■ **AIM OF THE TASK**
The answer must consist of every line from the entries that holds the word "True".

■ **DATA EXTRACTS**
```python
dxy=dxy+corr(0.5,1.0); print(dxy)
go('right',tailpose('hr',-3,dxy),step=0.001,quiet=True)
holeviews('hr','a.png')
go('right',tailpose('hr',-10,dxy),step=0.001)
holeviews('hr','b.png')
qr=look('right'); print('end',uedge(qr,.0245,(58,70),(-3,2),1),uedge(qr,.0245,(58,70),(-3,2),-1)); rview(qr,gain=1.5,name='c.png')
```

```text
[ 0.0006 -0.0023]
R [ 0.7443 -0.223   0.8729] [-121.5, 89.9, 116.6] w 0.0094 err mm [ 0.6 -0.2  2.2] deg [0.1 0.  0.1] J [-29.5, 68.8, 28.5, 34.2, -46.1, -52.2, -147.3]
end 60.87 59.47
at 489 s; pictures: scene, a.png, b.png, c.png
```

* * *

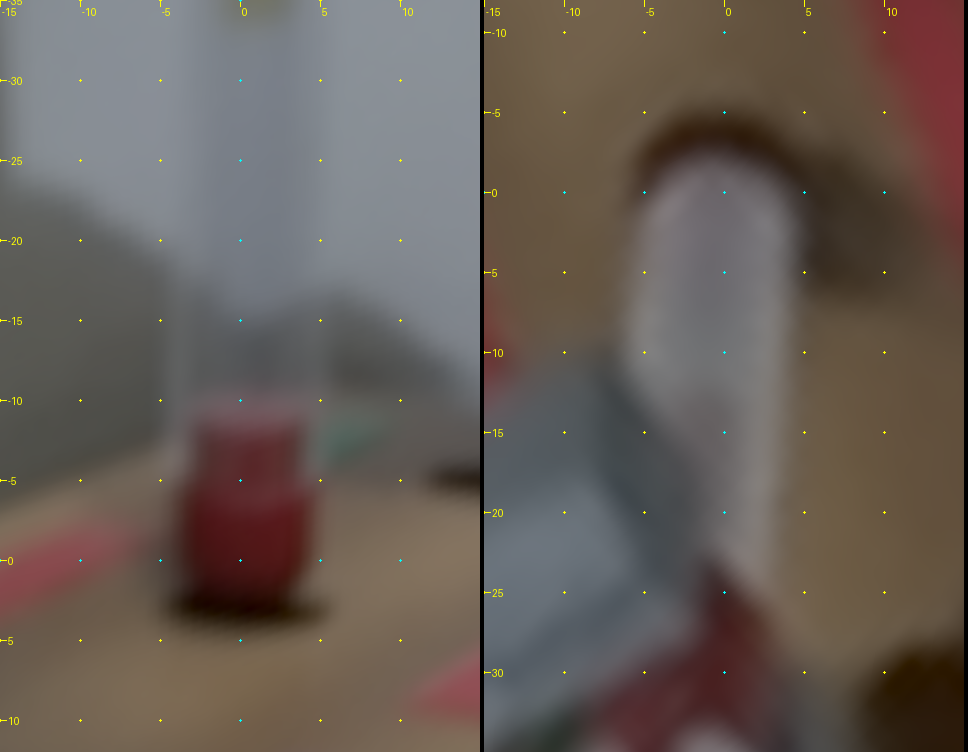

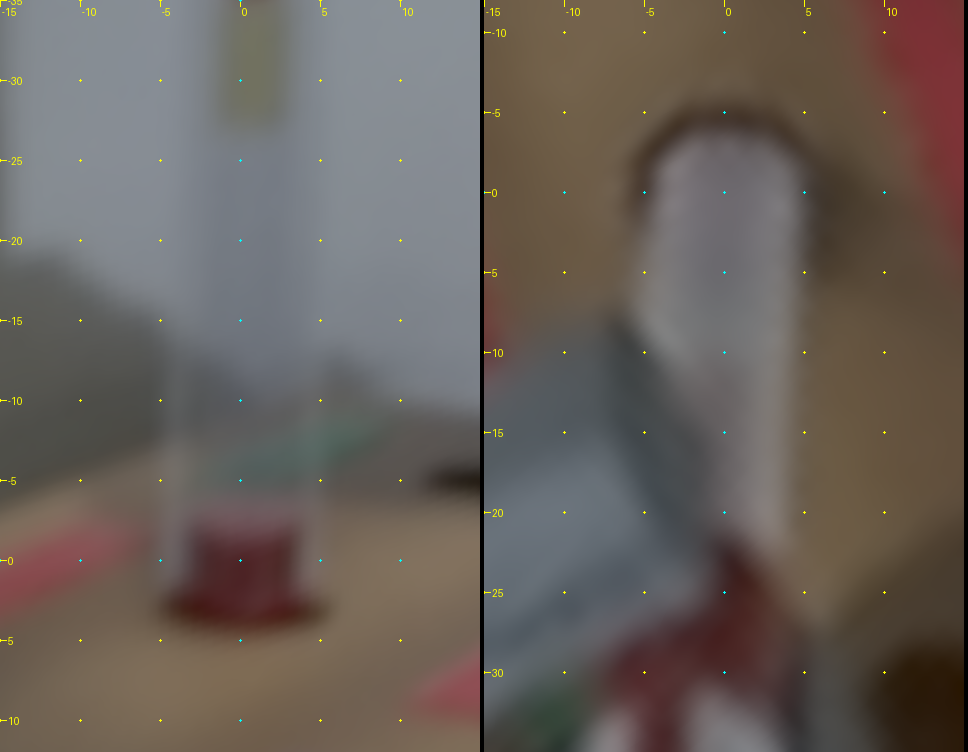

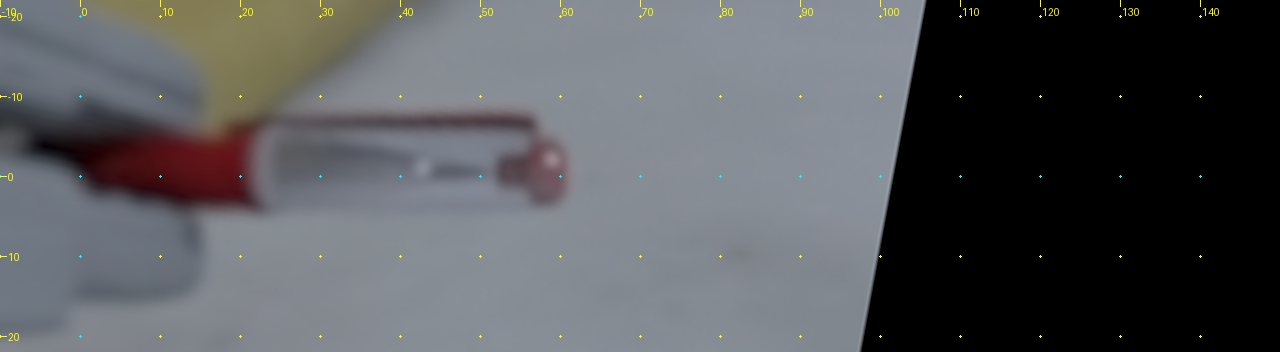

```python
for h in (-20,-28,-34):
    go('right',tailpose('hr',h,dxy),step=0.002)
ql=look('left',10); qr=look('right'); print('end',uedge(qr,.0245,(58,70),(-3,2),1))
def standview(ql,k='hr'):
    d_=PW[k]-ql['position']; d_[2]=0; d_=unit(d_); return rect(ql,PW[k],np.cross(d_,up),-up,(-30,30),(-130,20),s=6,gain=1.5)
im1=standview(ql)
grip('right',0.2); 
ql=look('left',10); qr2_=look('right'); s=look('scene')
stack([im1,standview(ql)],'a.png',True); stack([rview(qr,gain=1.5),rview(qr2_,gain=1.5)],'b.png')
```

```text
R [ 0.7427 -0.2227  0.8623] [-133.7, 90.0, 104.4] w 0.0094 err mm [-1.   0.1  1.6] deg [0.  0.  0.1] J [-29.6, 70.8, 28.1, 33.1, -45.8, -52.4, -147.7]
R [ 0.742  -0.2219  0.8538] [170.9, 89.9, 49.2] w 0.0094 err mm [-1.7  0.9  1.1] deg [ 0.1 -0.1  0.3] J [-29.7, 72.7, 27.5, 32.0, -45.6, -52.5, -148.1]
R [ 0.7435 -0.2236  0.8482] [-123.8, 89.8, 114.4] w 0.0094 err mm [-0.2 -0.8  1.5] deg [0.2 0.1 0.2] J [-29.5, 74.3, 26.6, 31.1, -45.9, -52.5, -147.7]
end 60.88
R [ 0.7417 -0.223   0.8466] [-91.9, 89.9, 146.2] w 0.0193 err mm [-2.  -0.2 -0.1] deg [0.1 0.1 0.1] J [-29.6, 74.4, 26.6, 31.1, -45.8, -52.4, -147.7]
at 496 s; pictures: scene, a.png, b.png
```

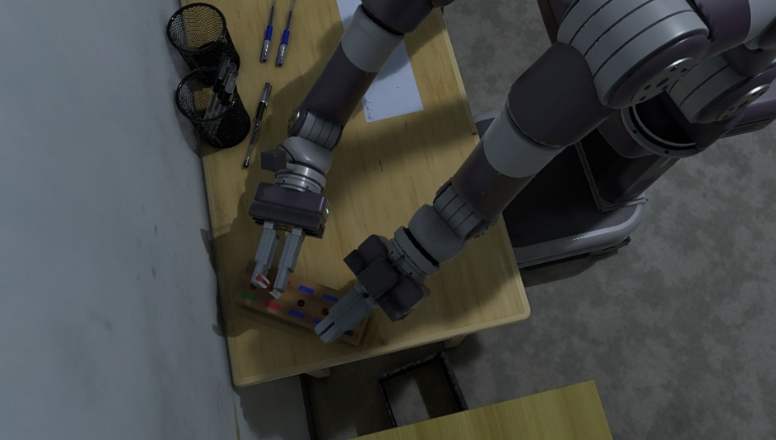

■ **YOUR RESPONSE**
go('right',tailpose('hr',-3,dxy),step=0.001,quiet=True)
stack([im1,standview(ql)],'a.png',True); stack([rview(qr,gain=1.5),rview(qr2_,gain=1.5)],'b.png')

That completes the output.